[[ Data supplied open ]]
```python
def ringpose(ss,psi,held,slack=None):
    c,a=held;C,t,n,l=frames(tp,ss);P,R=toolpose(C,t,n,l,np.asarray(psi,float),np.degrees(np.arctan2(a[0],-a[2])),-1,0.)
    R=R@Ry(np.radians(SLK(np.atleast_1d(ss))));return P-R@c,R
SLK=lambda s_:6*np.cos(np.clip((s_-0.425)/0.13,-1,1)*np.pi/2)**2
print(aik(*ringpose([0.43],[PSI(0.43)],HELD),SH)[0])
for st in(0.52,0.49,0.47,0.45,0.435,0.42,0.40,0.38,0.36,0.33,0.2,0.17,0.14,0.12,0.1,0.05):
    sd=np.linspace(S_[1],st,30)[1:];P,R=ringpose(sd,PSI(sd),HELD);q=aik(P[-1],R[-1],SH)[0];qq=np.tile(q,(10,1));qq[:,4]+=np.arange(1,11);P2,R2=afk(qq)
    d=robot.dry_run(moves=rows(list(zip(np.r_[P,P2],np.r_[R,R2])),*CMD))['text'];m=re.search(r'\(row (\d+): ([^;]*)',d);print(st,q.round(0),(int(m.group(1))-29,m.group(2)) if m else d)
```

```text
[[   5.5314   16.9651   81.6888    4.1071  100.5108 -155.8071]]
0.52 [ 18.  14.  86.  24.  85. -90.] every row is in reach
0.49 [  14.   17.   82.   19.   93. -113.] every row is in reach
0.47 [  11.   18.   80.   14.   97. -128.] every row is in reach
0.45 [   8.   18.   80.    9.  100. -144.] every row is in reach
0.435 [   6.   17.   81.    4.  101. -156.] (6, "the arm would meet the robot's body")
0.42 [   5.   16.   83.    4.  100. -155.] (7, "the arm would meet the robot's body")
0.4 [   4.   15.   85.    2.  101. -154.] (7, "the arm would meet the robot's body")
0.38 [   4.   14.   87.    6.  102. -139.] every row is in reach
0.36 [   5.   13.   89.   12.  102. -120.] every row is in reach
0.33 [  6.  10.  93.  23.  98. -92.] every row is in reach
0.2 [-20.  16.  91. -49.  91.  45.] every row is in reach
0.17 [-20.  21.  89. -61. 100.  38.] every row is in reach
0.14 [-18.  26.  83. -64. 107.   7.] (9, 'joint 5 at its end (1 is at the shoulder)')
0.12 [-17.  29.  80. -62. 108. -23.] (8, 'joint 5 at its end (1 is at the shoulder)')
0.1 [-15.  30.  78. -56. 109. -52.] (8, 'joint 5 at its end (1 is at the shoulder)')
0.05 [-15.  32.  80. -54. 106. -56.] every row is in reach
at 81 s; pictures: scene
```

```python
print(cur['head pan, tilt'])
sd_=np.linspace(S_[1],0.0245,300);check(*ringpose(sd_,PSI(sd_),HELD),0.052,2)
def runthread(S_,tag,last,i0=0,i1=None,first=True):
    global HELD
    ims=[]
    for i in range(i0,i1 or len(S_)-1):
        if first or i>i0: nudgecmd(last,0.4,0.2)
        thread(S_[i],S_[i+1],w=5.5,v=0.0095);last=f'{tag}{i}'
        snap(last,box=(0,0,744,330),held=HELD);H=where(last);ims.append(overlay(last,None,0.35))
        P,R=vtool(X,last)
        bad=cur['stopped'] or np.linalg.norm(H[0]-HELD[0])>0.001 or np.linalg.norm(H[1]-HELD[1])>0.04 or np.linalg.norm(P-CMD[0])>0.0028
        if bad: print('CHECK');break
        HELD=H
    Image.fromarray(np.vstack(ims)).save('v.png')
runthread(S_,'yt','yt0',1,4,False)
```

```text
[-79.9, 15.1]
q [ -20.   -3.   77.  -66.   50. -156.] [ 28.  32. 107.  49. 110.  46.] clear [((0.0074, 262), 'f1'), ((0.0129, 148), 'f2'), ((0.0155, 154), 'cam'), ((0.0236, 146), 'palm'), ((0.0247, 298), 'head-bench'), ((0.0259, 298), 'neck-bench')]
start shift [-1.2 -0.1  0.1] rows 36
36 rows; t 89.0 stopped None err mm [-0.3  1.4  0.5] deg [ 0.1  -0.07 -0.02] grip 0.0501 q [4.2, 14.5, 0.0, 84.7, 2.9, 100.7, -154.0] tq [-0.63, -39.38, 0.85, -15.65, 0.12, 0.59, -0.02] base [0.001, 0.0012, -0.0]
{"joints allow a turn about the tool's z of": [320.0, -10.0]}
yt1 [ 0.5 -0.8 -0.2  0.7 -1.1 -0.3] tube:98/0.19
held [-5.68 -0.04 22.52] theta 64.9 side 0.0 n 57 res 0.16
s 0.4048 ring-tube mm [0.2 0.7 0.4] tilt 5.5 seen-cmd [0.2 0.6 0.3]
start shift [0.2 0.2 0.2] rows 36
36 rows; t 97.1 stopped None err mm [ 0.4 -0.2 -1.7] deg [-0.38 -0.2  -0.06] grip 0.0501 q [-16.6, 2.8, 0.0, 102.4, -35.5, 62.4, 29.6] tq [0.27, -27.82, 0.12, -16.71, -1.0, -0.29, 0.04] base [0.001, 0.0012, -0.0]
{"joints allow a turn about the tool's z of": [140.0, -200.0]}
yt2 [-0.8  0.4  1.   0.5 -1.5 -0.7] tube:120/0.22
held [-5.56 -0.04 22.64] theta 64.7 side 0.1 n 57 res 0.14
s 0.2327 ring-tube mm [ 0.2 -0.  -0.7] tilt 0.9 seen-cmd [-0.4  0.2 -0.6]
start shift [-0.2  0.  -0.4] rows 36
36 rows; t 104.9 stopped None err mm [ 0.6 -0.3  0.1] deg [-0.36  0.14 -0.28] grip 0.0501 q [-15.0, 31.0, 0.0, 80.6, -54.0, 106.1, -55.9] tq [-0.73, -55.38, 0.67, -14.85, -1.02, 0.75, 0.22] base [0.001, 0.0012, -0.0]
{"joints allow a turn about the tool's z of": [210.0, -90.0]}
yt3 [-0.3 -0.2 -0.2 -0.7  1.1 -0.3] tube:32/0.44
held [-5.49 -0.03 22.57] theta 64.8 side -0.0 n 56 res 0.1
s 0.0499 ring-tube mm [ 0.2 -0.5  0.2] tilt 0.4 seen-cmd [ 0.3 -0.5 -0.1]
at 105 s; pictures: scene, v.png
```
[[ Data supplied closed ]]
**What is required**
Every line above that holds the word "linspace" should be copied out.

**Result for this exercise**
    sd=np.linspace(S_[1],st,30)[1:];P,R=ringpose(sd,PSI(sd),HELD);q=aik(P[-1],R[-1],SH)[0];qq=np.tile(q,(10,1));qq[:,4]+=np.arange(1,11);P2,R2=afk(qq)
sd_=np.linspace(S_[1],0.0245,300);check(*ringpose(sd_,PSI(sd_),HELD),0.052,2)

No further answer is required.